The journalist toured North America in 1885 and produced over 225 drawings of urban and rural subjects. Fifty six of these drawings will hang in the Brigham City Museum-Gallery through June 28. Throughout his travels, Tissandier’s perspective was multi-faceted. He was educated at the Ecole des Beaux Arts in Paris and was knowledgeable about architecture, engineering, art, geology and anthropology.

Tissandier’s drawings and journal were acquired by the Utah Museum of Fine Arts in 1978. E. Frank Sanguinetti, director of the museum, says Tissandier’s impressions of America are a "visual and verbal delight."

As a correspondent for Le Monde and La Nature, Tissandier knew his readership would be interested in the remarkable geography of the United States and its accomplishments in technology. He paid attention to the Brooklyn Bridge and electric lights of Madison Square Garden while in New York and Niagra Falls when he left the city. He depicted cities in the Midwest before reaching Yellowstone Park, where he was fascinated by the eruption of a large gyser.

Tissandier's Utah scenes include the "Great Salt Lake," the "White Cliffs and the Kanab River," "Colored Sands Near Panguitch," "Permian Bluff Near Kanab," the "Ute Indians" (see above) and the "Kaibab Forest." Tissandier also depicted scenes in Arizona (including Marble Canyon) and California.

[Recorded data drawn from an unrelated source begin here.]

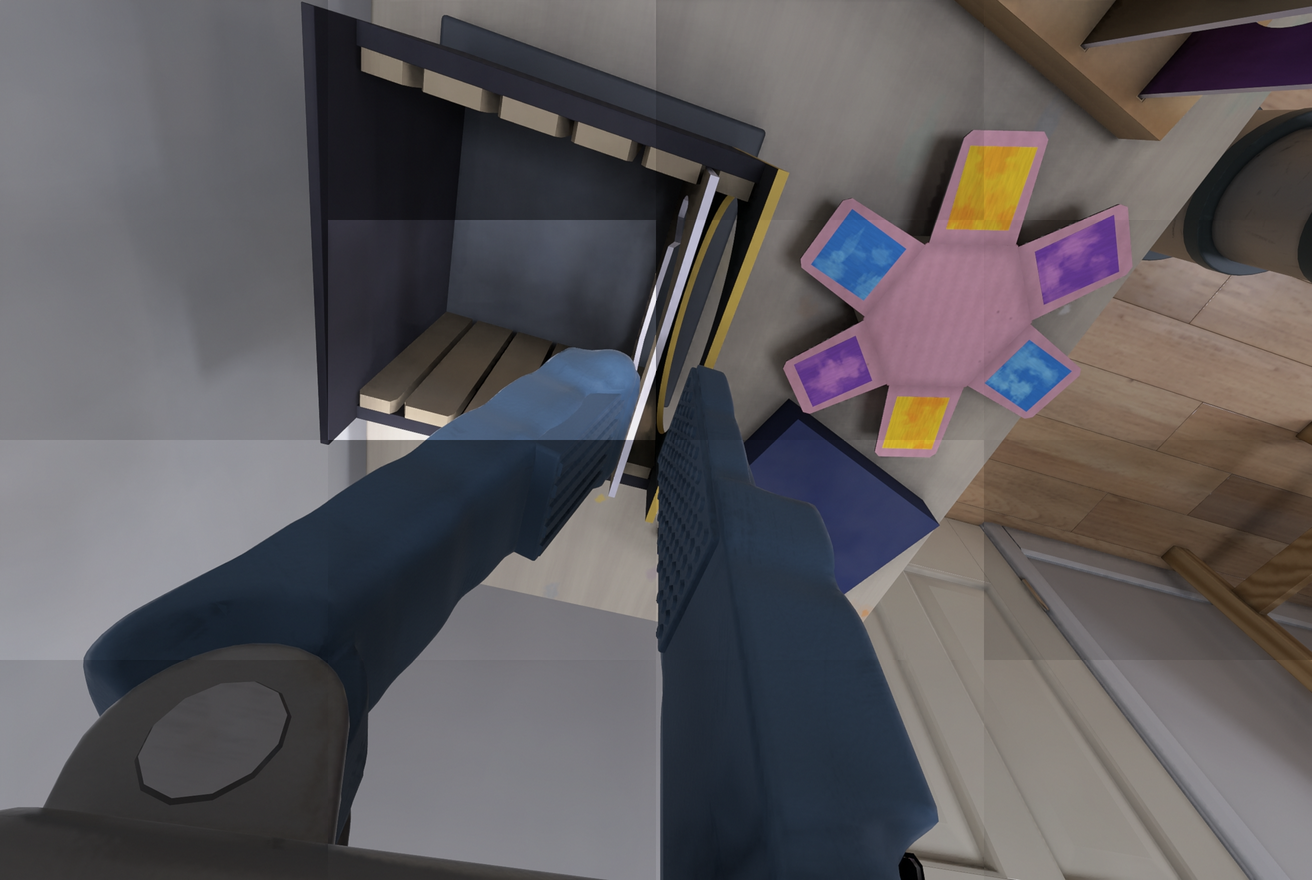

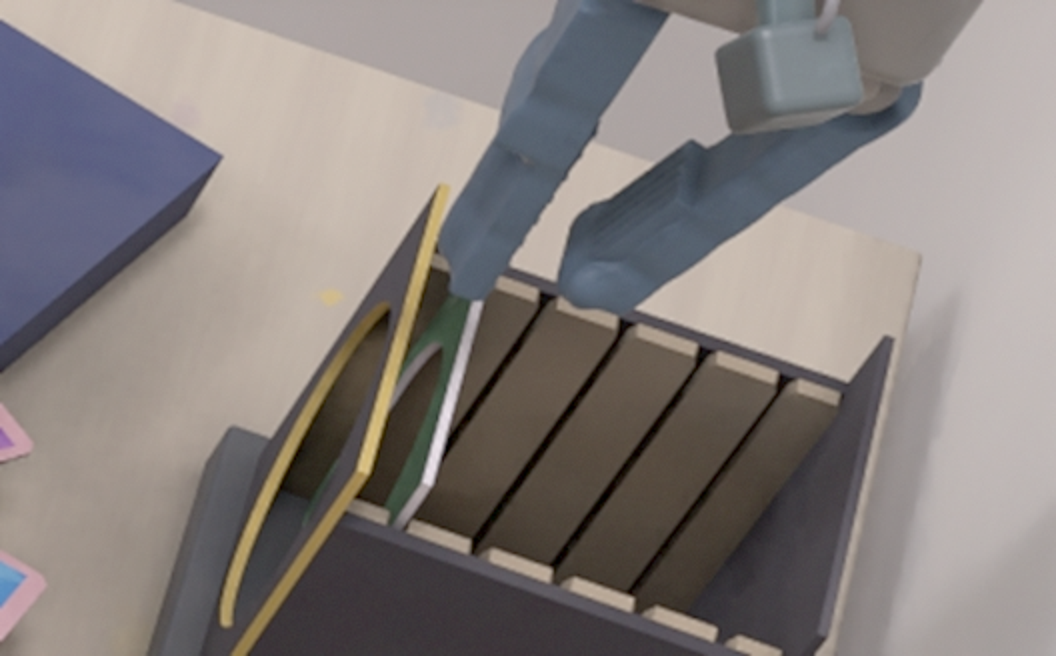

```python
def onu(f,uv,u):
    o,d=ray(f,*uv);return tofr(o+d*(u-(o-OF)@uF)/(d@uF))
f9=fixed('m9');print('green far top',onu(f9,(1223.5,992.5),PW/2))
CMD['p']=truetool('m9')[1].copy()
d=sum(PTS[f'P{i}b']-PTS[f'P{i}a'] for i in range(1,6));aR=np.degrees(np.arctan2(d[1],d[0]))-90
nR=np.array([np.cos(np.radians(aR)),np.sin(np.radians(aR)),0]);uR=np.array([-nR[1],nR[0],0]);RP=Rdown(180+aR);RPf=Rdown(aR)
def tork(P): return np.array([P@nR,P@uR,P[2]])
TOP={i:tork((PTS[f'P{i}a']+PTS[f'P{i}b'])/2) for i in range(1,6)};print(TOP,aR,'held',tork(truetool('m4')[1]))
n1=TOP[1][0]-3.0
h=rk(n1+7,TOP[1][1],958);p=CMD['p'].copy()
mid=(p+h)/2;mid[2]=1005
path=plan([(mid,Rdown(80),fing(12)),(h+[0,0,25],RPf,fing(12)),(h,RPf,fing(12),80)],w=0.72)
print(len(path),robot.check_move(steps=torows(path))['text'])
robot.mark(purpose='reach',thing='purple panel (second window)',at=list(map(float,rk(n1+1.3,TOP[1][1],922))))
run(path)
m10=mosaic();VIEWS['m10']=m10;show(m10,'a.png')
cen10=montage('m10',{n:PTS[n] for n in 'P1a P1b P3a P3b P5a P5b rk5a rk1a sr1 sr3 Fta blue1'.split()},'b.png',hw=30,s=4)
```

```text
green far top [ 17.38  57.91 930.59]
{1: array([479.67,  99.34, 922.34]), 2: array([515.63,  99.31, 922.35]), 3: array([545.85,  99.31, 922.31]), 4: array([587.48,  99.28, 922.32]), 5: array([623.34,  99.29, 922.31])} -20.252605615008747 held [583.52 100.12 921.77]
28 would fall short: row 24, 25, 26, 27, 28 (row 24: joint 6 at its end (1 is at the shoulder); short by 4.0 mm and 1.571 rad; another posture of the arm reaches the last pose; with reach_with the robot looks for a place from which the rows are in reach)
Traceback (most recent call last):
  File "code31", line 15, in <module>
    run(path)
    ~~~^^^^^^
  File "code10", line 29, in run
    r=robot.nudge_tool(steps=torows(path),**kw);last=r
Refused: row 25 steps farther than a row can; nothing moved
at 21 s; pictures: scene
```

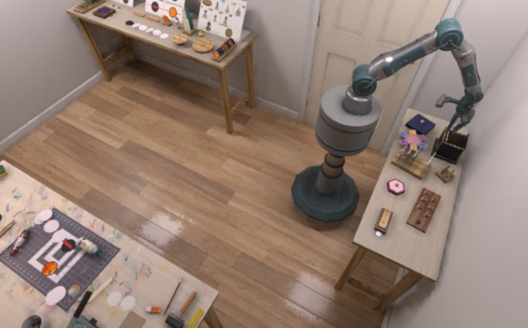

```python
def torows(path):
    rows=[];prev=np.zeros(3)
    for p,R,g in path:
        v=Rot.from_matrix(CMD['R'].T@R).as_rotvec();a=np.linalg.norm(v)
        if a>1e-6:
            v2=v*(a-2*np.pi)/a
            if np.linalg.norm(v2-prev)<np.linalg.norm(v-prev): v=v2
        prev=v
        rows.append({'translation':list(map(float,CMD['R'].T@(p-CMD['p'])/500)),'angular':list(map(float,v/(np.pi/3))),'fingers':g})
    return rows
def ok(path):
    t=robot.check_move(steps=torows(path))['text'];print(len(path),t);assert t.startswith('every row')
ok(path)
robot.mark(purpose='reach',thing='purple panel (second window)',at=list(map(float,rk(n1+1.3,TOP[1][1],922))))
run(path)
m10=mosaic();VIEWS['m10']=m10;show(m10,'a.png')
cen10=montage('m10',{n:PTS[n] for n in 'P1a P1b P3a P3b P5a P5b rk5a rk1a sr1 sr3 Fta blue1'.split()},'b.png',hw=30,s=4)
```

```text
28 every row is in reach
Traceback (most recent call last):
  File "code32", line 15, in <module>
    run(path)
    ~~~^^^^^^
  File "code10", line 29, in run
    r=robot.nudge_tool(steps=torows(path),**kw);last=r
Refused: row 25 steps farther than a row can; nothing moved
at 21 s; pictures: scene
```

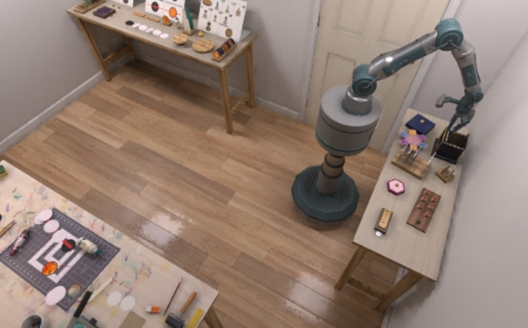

The full collection of the Albert Tissandier collection can be viewed at the University of Utah's online database.


LOGAN
Nora Eccles Harrison Museum of Art UP: Eileen Doktorski: Domestic Arsenal, a memorial to victims of domestic violence and child abuse, through July 31. ALSO: Away Out Over Everything: The Olympic Peninsula and the Elwha River Photographs by Mary Peck selected from the artist's most recent body of work inspired by the landscape and wilderness of the Pacific Northwest. It features 30 wide format photographs that capture the mystery of the land and touches on ever-poignant issues of land management and conservation of nature. Thru June 30th.


OGDEN
Universe City (2556 Washington Blvd): UP: Happy Birthday, Carrie, an exhibit of paintings by LeRoy Jennings, in honor of his mother, Carrie Jennings, who is celebrating her 90th birthday. The exhibit will feature privately owned work and well as new paintings by LeRoy Jennings.The exhibit will continue Saturdays, June 10 and 17, noon-8:00 pm and Fridays, June 9 and 16. The exhibit can also be viewed at other times by making an appointment with Benjamin Jennings, gallery curator, 458-8959.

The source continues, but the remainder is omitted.